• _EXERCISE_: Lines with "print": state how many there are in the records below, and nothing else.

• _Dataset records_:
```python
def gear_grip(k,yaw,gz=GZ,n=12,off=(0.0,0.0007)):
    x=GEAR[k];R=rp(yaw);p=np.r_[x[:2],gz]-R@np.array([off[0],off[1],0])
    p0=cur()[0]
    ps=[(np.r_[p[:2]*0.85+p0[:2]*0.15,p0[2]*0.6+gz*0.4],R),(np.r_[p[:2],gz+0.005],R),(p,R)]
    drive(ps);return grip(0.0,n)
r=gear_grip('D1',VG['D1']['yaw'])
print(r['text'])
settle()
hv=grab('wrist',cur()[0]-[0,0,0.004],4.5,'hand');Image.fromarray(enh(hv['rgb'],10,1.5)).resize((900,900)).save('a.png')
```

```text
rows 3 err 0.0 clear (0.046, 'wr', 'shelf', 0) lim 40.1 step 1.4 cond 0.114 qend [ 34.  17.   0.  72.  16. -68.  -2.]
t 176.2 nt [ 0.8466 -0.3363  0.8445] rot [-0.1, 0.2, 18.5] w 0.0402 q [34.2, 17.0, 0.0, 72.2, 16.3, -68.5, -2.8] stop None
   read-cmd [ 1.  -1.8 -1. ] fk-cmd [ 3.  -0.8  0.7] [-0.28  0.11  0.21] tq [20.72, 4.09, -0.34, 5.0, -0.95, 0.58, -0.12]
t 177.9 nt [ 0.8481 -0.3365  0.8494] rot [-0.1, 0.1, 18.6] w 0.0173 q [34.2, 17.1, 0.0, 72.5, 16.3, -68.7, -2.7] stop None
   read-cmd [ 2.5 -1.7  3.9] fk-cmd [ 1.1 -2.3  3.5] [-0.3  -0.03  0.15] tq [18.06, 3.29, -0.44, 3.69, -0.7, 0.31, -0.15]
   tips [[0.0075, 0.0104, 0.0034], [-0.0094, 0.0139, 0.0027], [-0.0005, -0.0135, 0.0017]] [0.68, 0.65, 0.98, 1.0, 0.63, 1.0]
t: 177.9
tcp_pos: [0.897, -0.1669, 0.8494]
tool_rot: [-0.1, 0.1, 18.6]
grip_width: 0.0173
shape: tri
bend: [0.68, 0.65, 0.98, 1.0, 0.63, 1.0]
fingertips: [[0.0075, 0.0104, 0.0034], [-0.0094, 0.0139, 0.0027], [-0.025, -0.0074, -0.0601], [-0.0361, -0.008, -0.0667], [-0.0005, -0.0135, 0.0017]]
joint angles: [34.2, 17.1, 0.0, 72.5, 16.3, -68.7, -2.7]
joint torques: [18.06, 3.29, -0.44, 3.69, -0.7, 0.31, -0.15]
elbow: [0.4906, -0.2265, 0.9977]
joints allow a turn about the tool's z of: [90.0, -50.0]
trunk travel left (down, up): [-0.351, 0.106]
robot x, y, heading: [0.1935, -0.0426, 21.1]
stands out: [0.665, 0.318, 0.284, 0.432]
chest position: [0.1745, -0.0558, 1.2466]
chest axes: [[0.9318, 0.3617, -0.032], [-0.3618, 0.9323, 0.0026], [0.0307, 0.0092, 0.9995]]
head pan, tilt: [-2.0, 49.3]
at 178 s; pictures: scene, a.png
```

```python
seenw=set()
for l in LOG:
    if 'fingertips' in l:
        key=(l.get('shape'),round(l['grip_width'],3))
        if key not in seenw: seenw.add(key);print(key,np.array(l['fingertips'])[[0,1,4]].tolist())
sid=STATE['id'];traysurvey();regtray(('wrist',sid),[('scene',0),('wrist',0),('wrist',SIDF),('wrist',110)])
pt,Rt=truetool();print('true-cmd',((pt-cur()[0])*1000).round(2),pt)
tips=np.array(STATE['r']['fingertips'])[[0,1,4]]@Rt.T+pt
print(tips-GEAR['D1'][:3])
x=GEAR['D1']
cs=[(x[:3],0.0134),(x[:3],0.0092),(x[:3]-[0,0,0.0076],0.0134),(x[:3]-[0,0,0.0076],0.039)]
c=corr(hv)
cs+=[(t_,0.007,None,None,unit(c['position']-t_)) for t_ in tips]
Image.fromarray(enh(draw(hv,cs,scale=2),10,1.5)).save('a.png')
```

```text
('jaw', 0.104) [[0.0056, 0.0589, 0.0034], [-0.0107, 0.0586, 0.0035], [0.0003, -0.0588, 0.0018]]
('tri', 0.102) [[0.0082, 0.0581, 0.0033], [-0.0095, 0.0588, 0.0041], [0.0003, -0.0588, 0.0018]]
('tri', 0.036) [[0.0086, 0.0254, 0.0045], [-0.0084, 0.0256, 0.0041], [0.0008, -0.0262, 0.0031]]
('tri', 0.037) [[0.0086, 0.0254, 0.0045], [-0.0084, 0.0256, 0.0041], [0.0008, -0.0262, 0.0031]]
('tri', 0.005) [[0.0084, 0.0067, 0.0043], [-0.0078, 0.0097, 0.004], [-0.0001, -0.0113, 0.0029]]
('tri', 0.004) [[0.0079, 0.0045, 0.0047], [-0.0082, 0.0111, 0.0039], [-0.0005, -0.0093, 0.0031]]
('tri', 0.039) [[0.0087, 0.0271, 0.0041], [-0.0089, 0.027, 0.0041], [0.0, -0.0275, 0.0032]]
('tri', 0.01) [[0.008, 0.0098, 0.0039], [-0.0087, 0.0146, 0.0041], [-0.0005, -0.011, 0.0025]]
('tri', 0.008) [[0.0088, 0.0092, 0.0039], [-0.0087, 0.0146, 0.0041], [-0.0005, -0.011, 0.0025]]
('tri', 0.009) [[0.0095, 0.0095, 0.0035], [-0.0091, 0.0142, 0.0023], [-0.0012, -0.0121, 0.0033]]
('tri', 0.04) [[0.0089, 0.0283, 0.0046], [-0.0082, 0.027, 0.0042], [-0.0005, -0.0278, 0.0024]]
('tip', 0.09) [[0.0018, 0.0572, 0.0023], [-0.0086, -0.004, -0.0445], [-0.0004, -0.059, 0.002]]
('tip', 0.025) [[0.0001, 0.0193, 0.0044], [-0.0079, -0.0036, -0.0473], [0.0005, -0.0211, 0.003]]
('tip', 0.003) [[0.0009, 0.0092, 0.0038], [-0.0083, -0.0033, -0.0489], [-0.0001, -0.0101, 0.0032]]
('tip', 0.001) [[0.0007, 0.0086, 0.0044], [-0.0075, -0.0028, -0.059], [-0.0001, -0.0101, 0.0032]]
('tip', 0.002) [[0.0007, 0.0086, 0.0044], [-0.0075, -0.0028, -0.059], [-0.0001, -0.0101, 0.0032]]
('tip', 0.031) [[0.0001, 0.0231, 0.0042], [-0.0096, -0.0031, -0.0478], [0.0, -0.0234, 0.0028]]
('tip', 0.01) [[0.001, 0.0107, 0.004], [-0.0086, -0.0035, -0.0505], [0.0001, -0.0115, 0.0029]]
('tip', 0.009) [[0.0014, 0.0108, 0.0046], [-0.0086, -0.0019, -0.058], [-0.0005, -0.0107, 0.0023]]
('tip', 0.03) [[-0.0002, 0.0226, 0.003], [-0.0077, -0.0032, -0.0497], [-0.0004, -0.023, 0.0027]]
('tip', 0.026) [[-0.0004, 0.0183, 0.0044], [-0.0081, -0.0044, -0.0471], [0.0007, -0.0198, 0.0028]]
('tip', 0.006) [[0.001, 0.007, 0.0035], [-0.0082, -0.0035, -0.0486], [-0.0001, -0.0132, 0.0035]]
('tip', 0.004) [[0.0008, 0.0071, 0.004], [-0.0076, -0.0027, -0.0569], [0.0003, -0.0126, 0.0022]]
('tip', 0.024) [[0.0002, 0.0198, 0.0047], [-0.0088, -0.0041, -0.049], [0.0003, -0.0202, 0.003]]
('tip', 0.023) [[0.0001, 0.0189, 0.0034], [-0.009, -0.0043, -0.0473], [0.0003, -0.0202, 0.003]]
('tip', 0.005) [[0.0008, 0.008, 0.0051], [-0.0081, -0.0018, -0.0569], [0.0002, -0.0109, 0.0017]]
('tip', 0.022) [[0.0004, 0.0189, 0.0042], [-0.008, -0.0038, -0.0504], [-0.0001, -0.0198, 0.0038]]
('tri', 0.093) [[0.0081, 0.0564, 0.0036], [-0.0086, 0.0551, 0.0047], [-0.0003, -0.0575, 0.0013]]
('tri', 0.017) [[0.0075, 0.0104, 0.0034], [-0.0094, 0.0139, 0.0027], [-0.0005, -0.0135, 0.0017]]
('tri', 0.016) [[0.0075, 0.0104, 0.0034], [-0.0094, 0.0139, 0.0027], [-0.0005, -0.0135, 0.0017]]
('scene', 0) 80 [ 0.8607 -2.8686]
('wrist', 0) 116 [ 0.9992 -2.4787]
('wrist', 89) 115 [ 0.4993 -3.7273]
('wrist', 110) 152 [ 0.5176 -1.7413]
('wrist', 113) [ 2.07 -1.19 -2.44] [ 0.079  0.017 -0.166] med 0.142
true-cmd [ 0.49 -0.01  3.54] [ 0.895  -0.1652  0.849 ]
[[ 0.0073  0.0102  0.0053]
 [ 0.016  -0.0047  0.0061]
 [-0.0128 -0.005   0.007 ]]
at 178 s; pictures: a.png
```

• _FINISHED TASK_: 4